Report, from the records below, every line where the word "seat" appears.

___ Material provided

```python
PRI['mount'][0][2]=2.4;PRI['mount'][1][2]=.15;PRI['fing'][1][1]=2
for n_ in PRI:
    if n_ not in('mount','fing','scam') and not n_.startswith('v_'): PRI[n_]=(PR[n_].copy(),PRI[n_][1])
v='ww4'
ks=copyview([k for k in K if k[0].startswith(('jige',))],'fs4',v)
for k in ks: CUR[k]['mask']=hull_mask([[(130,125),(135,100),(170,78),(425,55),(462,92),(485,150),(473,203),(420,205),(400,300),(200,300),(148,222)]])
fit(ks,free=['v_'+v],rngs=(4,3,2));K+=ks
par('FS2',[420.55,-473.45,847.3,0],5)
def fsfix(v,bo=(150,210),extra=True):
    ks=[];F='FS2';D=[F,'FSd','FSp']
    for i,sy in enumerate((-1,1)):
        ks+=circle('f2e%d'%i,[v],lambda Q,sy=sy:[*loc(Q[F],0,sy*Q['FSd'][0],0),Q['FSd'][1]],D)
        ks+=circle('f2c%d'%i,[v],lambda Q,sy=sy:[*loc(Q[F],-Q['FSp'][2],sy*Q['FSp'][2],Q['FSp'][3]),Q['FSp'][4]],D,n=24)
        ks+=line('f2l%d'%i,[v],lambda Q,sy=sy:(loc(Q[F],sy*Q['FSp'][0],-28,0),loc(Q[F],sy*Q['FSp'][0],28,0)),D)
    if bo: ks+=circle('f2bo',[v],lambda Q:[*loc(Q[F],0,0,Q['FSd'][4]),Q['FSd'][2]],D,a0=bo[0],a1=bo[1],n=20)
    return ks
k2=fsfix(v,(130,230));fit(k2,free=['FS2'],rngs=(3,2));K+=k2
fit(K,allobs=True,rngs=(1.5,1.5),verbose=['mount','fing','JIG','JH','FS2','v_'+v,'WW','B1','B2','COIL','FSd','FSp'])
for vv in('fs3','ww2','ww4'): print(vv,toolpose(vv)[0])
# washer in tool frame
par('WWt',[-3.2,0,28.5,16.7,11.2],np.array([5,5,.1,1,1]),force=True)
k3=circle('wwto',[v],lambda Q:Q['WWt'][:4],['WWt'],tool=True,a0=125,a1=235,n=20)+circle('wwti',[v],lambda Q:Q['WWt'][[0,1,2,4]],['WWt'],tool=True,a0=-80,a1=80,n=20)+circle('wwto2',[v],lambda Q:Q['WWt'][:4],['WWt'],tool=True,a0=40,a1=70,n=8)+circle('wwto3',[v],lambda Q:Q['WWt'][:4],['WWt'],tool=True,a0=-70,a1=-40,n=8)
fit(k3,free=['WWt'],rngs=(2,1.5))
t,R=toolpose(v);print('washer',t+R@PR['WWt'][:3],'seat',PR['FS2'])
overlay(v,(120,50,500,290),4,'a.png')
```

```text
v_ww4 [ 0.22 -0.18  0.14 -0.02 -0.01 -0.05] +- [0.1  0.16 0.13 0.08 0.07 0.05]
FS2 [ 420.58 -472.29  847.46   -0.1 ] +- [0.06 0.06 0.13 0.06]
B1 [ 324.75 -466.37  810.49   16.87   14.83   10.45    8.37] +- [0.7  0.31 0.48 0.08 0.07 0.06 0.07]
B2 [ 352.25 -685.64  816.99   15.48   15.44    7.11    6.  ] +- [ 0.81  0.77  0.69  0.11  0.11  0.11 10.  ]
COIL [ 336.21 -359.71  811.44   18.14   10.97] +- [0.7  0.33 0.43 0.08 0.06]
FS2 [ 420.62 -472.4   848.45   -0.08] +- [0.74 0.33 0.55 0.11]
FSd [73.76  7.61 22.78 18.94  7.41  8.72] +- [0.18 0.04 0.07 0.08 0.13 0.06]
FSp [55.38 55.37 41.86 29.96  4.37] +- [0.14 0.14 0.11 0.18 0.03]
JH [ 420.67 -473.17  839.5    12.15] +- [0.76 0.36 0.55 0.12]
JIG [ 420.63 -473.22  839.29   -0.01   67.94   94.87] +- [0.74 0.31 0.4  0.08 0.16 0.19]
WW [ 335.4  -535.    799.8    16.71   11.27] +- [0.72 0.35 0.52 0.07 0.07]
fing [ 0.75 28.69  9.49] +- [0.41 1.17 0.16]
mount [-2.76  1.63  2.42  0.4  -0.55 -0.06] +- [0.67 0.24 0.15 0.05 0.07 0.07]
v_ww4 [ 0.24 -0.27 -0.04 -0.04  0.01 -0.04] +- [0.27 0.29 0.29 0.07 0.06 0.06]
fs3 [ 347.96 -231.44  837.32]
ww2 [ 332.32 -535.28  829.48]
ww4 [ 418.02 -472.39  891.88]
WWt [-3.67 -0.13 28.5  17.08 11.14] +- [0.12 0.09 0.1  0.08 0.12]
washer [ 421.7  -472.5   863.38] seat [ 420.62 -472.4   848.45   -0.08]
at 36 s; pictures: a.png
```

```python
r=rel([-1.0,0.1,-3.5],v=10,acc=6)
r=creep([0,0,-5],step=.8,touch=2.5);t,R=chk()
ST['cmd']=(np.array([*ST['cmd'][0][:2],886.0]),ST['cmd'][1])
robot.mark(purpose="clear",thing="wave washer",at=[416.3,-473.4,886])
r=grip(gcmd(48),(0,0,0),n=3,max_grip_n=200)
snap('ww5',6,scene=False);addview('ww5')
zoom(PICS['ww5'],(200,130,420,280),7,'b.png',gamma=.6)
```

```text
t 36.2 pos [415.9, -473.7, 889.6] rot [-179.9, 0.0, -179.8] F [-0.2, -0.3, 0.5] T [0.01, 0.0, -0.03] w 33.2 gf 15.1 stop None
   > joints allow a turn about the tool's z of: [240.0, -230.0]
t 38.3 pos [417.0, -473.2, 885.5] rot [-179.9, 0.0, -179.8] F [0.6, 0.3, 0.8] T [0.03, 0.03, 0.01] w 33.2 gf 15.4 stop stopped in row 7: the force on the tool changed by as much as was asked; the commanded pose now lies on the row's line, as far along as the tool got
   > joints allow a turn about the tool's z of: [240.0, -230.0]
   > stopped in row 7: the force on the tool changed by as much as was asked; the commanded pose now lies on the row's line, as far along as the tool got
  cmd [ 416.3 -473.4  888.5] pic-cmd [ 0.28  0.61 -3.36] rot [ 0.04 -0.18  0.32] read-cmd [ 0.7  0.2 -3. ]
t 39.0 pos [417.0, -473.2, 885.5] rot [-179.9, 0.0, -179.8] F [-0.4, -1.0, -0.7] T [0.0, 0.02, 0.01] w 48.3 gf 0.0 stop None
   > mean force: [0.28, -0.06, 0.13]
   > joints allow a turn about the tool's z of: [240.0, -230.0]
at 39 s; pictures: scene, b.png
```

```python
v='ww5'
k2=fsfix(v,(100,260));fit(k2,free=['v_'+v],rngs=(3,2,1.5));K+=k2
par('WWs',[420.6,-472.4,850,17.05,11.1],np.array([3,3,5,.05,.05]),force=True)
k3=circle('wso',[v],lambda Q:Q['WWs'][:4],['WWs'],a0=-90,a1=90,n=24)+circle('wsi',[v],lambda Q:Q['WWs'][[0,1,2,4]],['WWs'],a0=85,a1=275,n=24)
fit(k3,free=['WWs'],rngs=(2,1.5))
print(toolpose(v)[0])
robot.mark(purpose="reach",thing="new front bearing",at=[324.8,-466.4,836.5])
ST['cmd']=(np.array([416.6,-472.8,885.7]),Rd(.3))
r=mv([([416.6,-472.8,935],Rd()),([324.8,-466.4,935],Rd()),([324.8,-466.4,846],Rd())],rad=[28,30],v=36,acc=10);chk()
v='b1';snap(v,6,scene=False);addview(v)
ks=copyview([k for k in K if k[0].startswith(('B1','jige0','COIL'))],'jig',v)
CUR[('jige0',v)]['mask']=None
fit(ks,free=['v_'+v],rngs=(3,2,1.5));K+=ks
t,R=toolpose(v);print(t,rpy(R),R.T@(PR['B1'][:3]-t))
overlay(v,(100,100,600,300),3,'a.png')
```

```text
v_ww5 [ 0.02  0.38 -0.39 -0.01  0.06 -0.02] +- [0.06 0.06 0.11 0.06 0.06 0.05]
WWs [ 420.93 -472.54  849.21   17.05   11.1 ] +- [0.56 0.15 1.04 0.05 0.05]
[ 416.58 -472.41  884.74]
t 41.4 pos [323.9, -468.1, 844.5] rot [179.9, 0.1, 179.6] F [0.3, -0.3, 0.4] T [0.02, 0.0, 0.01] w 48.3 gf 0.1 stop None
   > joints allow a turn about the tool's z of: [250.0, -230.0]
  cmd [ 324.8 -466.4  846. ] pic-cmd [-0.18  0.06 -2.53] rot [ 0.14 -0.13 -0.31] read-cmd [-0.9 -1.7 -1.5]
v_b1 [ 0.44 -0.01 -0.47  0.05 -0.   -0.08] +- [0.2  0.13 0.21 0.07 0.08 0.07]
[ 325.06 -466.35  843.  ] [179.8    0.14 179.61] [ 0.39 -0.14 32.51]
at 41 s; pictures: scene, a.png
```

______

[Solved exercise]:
t,R=toolpose(v);print('washer',t+R@PR['WWt'][:3],'seat',PR['FS2'])
washer [ 421.7  -472.5   863.38] seat [ 420.62 -472.4   848.45   -0.08]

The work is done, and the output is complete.